Source: Mock exam engine for 1.4 Exam by Khalid A. Mughal and Rolf W. Rasmussen

Given the following class, which are correct implementations of the hashCode() method?

class ValuePair { public int a, b; public boolean equals(Object other) { try { ValuePair o = (ValuePair) other; return (a == o.a && b == o.b) || (a == o.b && b == o.a); } catch (ClassCastException cce) { return false; } } public int hashCode() { // Provide implementation here. } }

The hashCode() method must be implemented in a certain way, which depends on how equals() is implemented in the same class: if equals() returns true, then the hashCode of the objects that are compared must be the same.

See the API documentation of Object.hashCode() for more information.

And this website also explains it: Equals and Hash Code in Java [ September 16, 2008: Message edited by: Jesper Young ]

The Rule is that if the 2 objects are equal then the hashcode must be the same for both objects. (The reverse is not true. Just because two objects have the same hash code they do not have to be equal.)

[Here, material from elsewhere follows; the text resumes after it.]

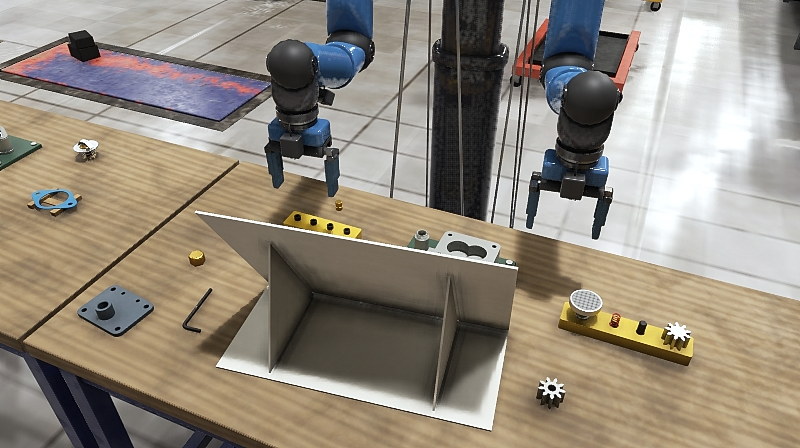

I like to make up specific values to try for these:

Equality scenario 1:

Object A +++++++++ + a = 5 + + b = 6 + +++++++++

Object B +++++++++ + a = 5 + + b = 6 + +++++++++

Equality scenario 2:

Object A +++++++++ + a = 3 + + b = 2 + +++++++++

Object B +++++++++ + a = 2 + + b = 3 + +++++++++

Now the question is which expression guarantees that you'll get an identical hash code under both scenarios.

return 0

This ALWAYS give the same hashCode including when you have equal objects, so this must be correct.

return a

Scenario 2 shows a situation where the a's are different and the objects are deemed equal, so "return a" fails.

return a+b

Under both equality scenarios the sum of a and b are the same, so this choice is correct.

return a-b

The sign of the result will be different under equality scenario 2. This option fails. (return Math.abs(a-b) would work)

return a^b

XOR is a bitwise "difference detector". It flips bits on when bits in corresponding slots in 2 numbers are different. (e.g. one is a 1 and the other is a 0). Under scenario 1 a^b will clearly return the same value for both objects. Under scenario 2 the order of the arguments is reversed, but since XOR is commutative it doesn't matter; a^b is the same as b^a. This choice is correct.

return a<<16|b

This one makes me glad that bitwise shift operators are off the exam. I'm sure that there must be a better way to proceed, but I set out to find a situation where the objects could be the same and different hashcodes could still be produced. Scenario 1 is trivial (tautology). Scenario 2 is interesting. I assumed that a was all 1's and b was a pattern of repeating 1's and 0's. When you left shift you zero fill so this gave me

11111111111111110000000000000000 or 10101010101010101010101010101010 -------------------------------- 11111111111111111010101010101010

and

10101010101010100000000000000000 11111111111111111111111111111111 or -------------------------------- 11111111111111111111111111111111

Since different hashcodes can be produced even when the objects evaluate as equal, this option fails.